Oh sure, they can fine you for some paperwork error, or not having a list available etc, but they do not keep prices down.

Just compare the price for a gallon of milk today to five years ago. Compare the price of a pound of cheese today to the same cheese five years ago.

In each case, prices have risen exponentially and these are so-called price controlled items. In a nutshell, the only thing price control does is force the foodstore to increase prices on items that the Government does not restrict mark-ups on, so prices are not based on competition in the marketplace.

The other thing it can cause is shortages, as in the ‘great’ countries in the region that have price control legislation - Venezuela and Cuba. Such wonderful examples to follow.

Instead of the Government implementing policies to encourage business and competition, they make it harder for businesses to survive. And, of course, without a thriving economy, there are fewer taxes to keep the wheels of government churning because jobs are lost and fewer new ones created.

So sad.

Price control policies cannot keep prices here in check, if for no other reason than we import our consumables (and everything else, including dumb public policies such as price control) so it is, in reality, a useless law.
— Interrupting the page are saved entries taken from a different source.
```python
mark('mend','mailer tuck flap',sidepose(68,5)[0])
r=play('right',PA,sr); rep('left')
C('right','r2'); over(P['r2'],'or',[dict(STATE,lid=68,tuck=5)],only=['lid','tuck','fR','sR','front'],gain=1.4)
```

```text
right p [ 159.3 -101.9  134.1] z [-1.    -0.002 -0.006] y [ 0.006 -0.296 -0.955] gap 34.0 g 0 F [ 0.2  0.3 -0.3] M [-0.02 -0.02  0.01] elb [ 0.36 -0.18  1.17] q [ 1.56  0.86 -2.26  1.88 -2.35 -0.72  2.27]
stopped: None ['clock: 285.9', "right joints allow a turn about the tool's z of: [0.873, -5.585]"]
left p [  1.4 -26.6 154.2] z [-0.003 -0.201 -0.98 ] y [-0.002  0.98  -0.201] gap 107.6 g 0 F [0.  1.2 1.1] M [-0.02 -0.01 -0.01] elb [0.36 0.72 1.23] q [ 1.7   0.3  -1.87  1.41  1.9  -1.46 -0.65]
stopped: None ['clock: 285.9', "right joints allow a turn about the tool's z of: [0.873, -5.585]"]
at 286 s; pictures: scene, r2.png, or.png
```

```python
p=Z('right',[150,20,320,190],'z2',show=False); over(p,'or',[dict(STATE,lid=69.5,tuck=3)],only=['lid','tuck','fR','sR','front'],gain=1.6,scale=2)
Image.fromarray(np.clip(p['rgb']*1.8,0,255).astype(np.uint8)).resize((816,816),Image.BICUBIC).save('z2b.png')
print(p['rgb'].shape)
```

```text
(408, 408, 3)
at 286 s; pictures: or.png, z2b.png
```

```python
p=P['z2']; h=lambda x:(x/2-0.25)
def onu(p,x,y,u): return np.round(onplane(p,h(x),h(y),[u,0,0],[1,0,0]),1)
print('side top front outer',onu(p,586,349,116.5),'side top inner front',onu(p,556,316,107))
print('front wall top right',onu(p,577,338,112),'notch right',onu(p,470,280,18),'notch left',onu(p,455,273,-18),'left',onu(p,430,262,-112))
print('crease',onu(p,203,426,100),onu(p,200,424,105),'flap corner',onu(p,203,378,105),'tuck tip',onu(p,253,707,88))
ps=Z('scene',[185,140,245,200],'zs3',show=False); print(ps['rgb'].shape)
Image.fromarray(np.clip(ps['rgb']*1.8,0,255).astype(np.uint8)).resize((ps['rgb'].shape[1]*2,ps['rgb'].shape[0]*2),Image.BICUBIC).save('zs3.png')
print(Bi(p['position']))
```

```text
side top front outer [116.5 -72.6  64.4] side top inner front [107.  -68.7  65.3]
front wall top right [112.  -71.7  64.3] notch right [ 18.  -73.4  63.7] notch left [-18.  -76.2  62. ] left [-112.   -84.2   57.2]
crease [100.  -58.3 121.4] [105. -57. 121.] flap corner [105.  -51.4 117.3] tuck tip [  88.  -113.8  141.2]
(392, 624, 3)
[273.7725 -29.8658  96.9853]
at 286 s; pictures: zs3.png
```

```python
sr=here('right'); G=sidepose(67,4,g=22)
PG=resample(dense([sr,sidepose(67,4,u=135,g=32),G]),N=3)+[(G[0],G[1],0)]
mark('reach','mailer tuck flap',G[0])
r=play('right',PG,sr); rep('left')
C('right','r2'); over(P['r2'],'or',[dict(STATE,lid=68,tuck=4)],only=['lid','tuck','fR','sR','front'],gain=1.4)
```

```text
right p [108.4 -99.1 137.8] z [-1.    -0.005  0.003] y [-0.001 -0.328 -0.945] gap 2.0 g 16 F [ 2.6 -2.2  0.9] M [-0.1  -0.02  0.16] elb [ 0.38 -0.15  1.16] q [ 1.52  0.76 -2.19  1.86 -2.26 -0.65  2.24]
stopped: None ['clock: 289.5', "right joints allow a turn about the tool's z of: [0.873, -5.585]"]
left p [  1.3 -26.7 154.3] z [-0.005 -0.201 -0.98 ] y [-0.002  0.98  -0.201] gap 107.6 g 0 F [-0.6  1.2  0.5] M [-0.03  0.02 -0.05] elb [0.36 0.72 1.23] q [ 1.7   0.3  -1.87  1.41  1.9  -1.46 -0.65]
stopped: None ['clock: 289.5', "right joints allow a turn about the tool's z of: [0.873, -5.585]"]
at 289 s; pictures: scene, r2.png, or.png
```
Yet, with all the evidence to the contrary, the recently re-installed Price Control Commission (PCC) chairman, E. J. Bowe, tells the Nassau Guardian: “I have a strong feeling [price control measures] will increase. I think they will have to be expanded because there are other items that I think should be under price control.”

Mr Bowe apprently also indicated that “the Commission would likely reassess price control measures for goods beyond foodstuffs, including new and pre-owned vehicles”.

Surely the PCC chairman knows that new and used vehicles, and parts, already fall under his price control regime?

There you have it, folks. The PCC chairman “thinks” more items should be controlled. No determination if the policy is actually useful or not. Because he “thinks it”, so it shall be!

Of course, he does not think the tax burden is too high and government spending should be controlled.

At the end of the day, the PCC is like the cartoon image of Bureaucrat Man. Sweeping in to save the day and consumers from high prices. Making the fallacy of price controls almost believable because of the press coverage. Yet the tax percentage charged by the Government on many, if not most, imported items is more than the percentage mark-up by the foodstores and other businesses that sell price controlled goods.

One day consumers will wise up to the game being played with their emotions by the Government and the price control regime.